And then the fire was everywhere, exploding outwards with a thump that caught Shef fifty yards away like a blow in the chest. His dazzled eye for long moments could see nothing, then make sense of nothing it saw. Then he realized that the flaming mass was a ship rolling over, the torches in the water were men ablaze, the noise in his ears was tormented screaming.
He swung himself inboard. From the shore Steffi, hands now raw with pain, saw the Fafnisbane lit up in full view of the hostile offshore fort with its catapults, threw his torch aside, watched his last flare sing into the sea and go out. Darkness fell again on the harbor and the harbor wall, where dismayed combatants fell back groping, their only light the burning galley. His voice thick and fearful, Shef called to Ordlaf to turn the Fafnisbane and take her back.

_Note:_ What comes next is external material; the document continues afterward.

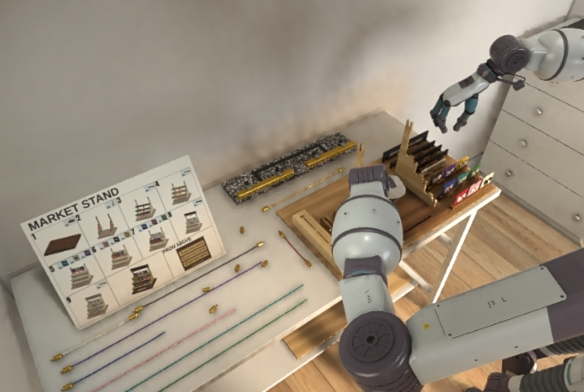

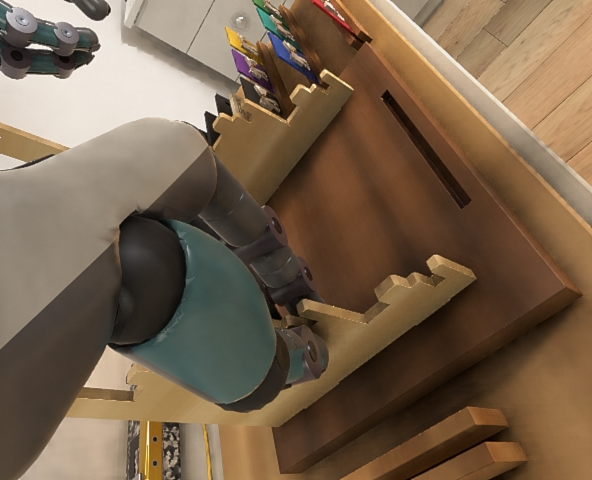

And from his vantage point on the hillside a long half mile away, the Emperor Bruno grasped that his attack had failed, he knew not how. He turned to Erkenbert.
“Agilulf is gone, and the Greeks have let us down. It is up to you now.”
“To me and to ‘War-Wolf’,” the Emperor's arithmeticus replied.
Chapter Twenty-three
Shef looked down from the high seaward wall into the blue water below. The wreck of the Greek galley was there, he could see its outline maybe ten, maybe twenty feet below the surface, and no further out from the outer face of the jetty. He was sure that he himself could swim down, see what the fire and explosion had left, maybe attach ropes and drag what metal there was left into daylight. The floating fort was still there, still occasionally hurled a vindictive stone at any sign of movement, but he did not think they would hit a single man at that range.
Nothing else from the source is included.